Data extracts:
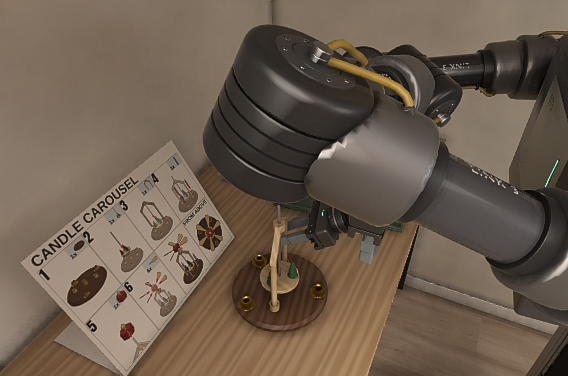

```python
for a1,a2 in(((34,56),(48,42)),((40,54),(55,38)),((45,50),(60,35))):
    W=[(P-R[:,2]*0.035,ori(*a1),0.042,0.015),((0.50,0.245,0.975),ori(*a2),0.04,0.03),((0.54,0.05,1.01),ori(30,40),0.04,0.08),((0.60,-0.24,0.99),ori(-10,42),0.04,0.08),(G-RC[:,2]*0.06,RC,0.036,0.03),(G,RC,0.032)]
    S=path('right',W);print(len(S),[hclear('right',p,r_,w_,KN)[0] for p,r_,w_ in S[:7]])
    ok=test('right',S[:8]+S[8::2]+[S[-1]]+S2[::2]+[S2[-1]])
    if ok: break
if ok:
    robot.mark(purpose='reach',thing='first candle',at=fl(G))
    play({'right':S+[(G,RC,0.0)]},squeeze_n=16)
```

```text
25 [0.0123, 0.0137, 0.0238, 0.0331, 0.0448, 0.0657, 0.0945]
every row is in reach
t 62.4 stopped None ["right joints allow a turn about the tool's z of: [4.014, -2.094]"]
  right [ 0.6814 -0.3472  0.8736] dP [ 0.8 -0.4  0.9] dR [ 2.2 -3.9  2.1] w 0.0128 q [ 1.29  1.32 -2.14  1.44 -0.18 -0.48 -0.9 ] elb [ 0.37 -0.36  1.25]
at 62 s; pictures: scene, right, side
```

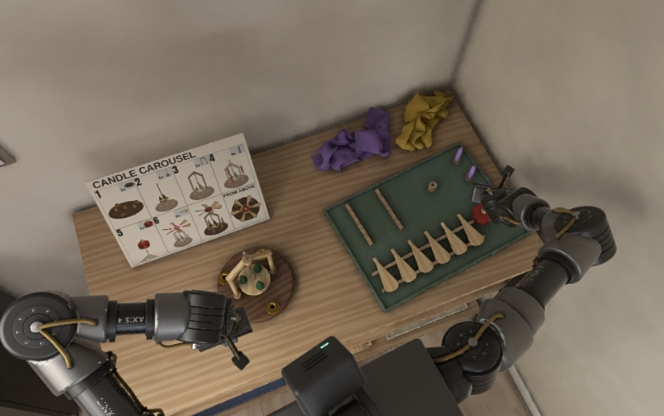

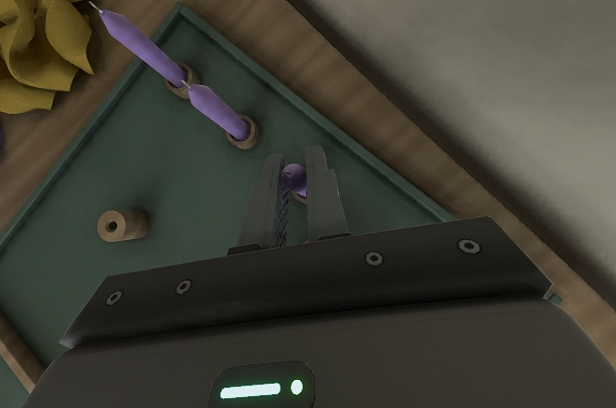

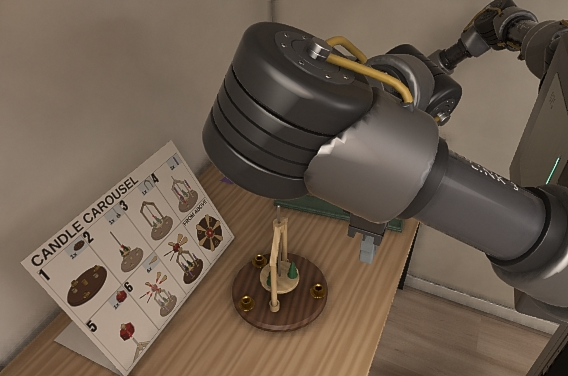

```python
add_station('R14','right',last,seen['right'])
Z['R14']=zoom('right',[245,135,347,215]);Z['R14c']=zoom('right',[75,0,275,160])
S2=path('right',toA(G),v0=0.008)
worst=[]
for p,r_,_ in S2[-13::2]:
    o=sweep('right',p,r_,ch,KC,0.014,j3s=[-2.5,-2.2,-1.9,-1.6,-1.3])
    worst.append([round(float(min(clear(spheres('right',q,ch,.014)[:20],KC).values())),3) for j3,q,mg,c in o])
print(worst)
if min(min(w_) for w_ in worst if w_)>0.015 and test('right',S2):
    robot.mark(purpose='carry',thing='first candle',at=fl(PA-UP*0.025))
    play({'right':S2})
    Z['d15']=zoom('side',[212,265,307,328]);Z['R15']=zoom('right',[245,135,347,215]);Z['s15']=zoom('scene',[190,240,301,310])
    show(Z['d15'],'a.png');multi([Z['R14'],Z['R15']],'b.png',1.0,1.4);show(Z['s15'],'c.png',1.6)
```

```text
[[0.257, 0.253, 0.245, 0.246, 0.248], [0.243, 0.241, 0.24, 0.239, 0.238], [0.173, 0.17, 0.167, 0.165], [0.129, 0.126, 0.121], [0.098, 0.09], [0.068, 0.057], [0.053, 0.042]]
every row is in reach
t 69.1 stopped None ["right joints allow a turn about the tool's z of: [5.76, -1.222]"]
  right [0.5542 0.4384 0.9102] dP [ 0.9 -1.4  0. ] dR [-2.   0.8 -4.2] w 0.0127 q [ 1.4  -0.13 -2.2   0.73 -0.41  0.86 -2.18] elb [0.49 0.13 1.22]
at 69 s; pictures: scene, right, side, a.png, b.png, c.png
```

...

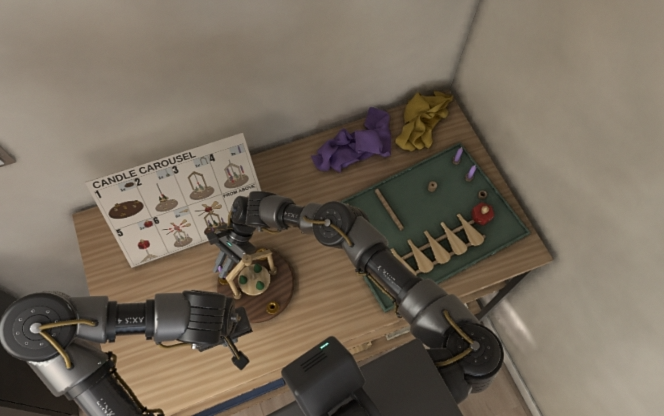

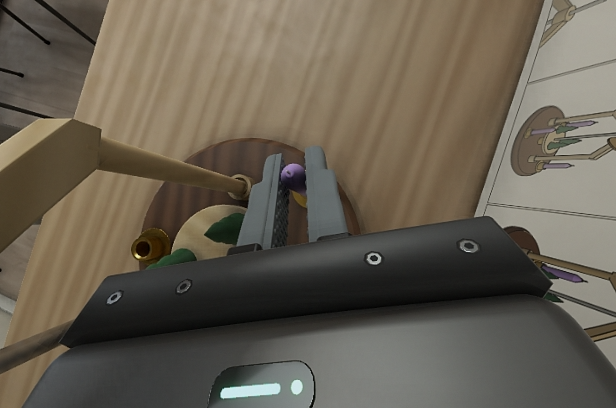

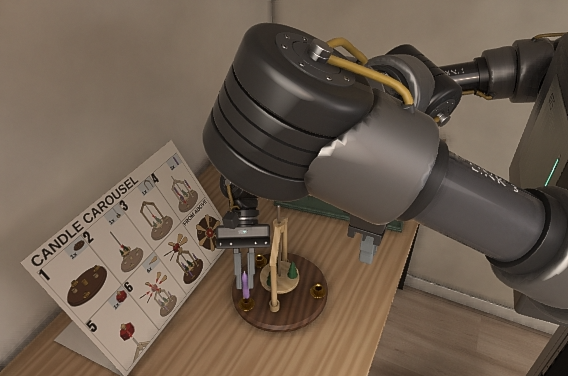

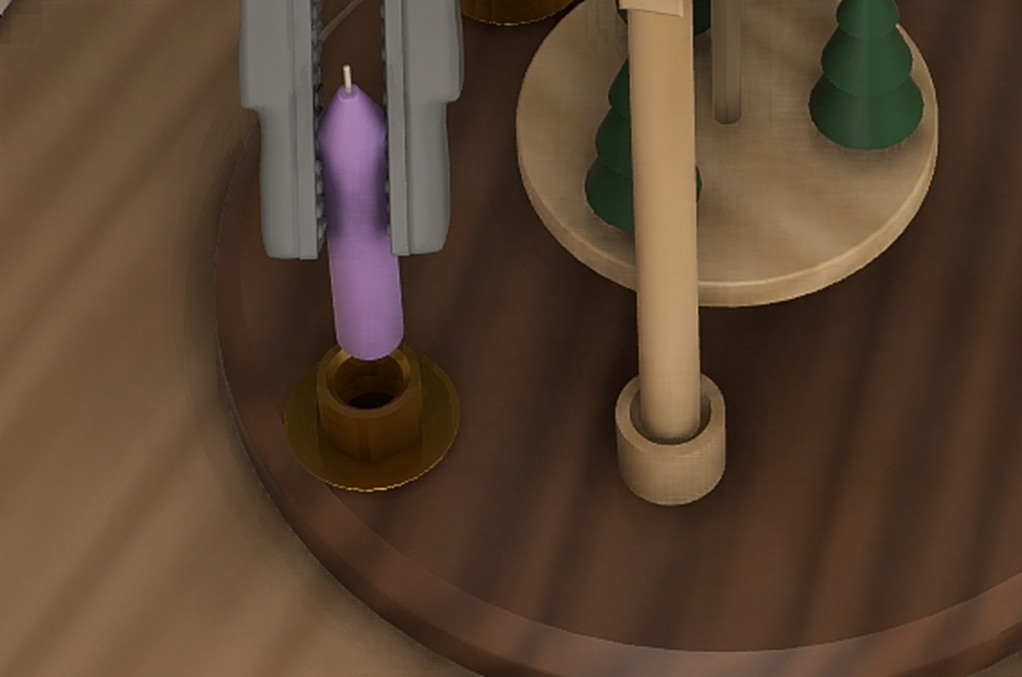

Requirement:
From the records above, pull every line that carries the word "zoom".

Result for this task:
Z['R14']=zoom('right',[245,135,347,215]);Z['R14c']=zoom('right',[75,0,275,160])
    Z['d15']=zoom('side',[212,265,307,328]);Z['R15']=zoom('right',[245,135,347,215]);Z['s15']=zoom('scene',[190,240,301,310])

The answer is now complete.